Quel che resta del sogno
Italianistica, 01-01-2011, Maiko Favaro
Strana sorte, quella di Penna. Riconosciuto come poeta di assoluta grandezza fin dalle sue prime prove poetiche, grazie all’entusiastico avallo di personalità autorevolissime quali Saba e Montale, l’inquieto autore perugino ha stentato però a ottenere un’attenzione critica proporzionata al valore della sua opera.

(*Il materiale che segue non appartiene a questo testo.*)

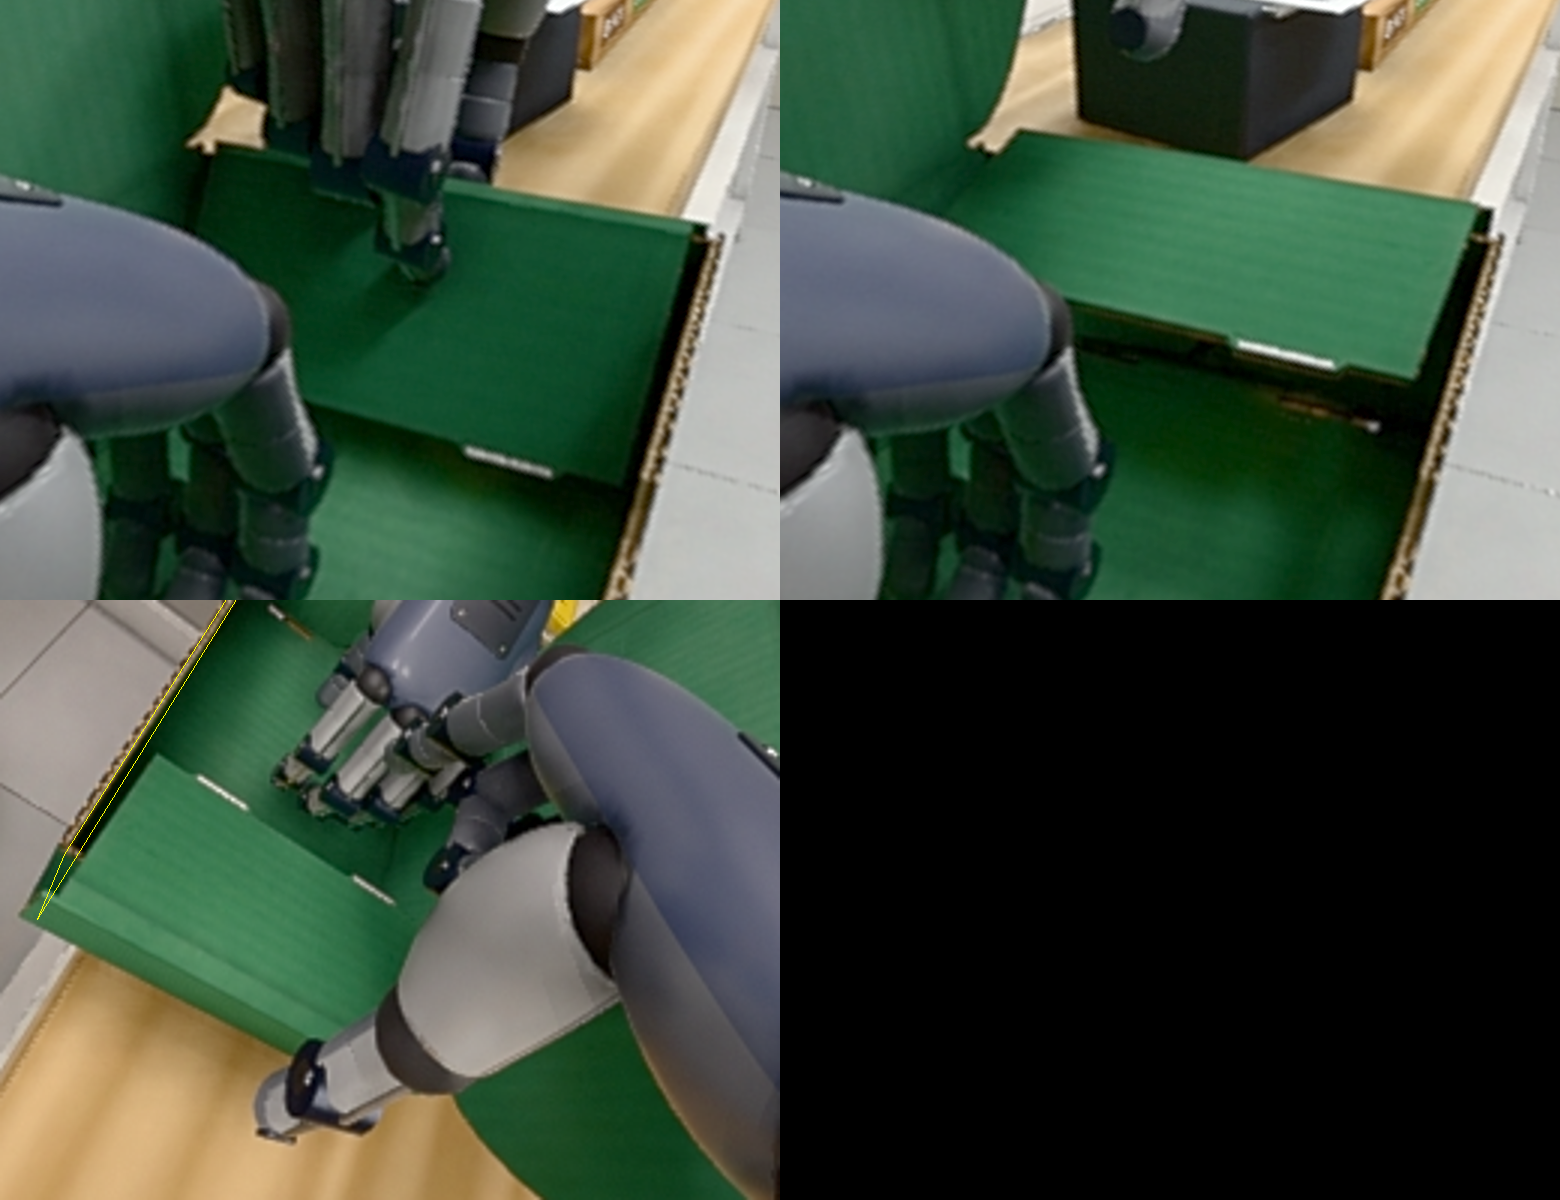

Negli anni in cui terminava la parabola creativa ed esistenziale del poeta, Mengaldo poteva constatare che «nel complesso Penna è poeta assai più ammirato e amato – con punte di vero e proprio culto, anche acritico, che non studiato in concreto» – Poeti italiani del Novecento, a cura di P V Mengaldo, Milano, 1990 (I ed. 1978), pp. 734 – . Ancora oggi, nonostante già da tempo Garbali, con piglio deciso (e forse un po’ provocatorio), abbia definito Penna il più grande poeta del Novecento, si può affermare che molto resta ancora da fare nello studio di quest’autore. Al perdurare di tale situazione ha certo contribuito in maniera preponderante l’apparente ‘facilità’ della poesia di Penna, che con la sua veste di ‘spontaneità’ e di ‘naturalezza’ è sembrata rendere superflue le profonde e pazienti indagini che si dedicano ai grandi autori. È il mito della poesia penniana quale «fiore senza gambo visibile», secondo la bella immagine di Piero Bigongiari. Occorre però non farsi ingannare dalla souplesse di Penna, finendo per credere che la sua poesia sia ‘senza tempo’: un equivoco in cui sembra essere caduto lo stesso Saba, nel sottolineare continuamente la leggerezza e la fresca ingenuità del suo ‘protetto’ e nell’avvicinarlo ai poeti greci (come Archiloco e Meleagro di Gadara: si vedano le lettere VI e XV contenute in U. Saba, Lettere a Sandra Penna (1929-1940), a cura di R. Deidier, Milano, 1997). Altra causa fondamentale che ha ostacolato lo sviluppo della ricerca sul perugino è la mancanza a tutt’oggi di un’edizione critica dell’opera omnia penniana, come spiega E.G. in uno dei saggi compresi nel volume qui in esame (cfr Per l’edizione critica delle Opere di Sandra Penna, pp. 143-147). La studiosa lamenta che finora a Penna non sia stato neppure concesso l’onore di un «Meridiano».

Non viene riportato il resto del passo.